Bureau of Statistics data recently showed the centre point of Greater Sydney’s sprawling population is in the electorate of Parramatta (at the suburb of Rosehill).
The seat has been contested since Australia’s first federal parliament in 1901, although redistributions have pushed its boundaries back and forth. Several high-profile members have held Parramatta, including former prime minister Sir Joseph Cook and Sir Garfield Barwick, who resigned the seat in 1964 to become Chief Justice of the High Court.
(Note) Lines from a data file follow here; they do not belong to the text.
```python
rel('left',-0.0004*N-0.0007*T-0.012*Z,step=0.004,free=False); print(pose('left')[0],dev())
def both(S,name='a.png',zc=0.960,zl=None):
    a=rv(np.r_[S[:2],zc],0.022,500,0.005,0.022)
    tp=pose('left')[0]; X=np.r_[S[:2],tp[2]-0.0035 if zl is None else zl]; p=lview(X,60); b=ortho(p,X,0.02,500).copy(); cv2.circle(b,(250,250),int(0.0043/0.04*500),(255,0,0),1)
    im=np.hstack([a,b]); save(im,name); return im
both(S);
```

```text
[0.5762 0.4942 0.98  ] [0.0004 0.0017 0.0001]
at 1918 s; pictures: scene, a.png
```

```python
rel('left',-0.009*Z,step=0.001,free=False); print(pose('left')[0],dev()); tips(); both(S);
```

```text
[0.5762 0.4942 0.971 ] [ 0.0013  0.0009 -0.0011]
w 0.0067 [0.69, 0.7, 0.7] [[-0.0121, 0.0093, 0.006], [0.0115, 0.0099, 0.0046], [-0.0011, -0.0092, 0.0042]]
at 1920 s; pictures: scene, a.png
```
Charlton points out the seat includes a “full on” central business district, nine university campuses, the vast Westmead health and innovation precinct, varied suburbs and diverse pockets of vibrant cultural life.
“I feel incredibly lucky to be the member of Parramatta,” he says. “I don’t think there’s another seat in Australia that has all that.”
Around 60 per cent of those in the Parramatta district were born overseas, and the electorate has large diasporas from China and India. In 2023, Charlton published a book about Australia-India relations which he says was inspired by the Indian community in his electorate.
Charlton and his family moved to Parramatta before the 2022 election, but he has made headlines for various property purchases since winning the seat. In 2023, Charlton purchased an apartment in the Parramatta CBD for $1.93 million, then last year acquired a $12 million house at Palm Beach with coastal views.
Mullens won’t say what she thinks of Charlton’s three years in office, but her posters plastered in shop windows around the area provide a hint: “A PROUD LOCAL”, they read in underlined, capital letters.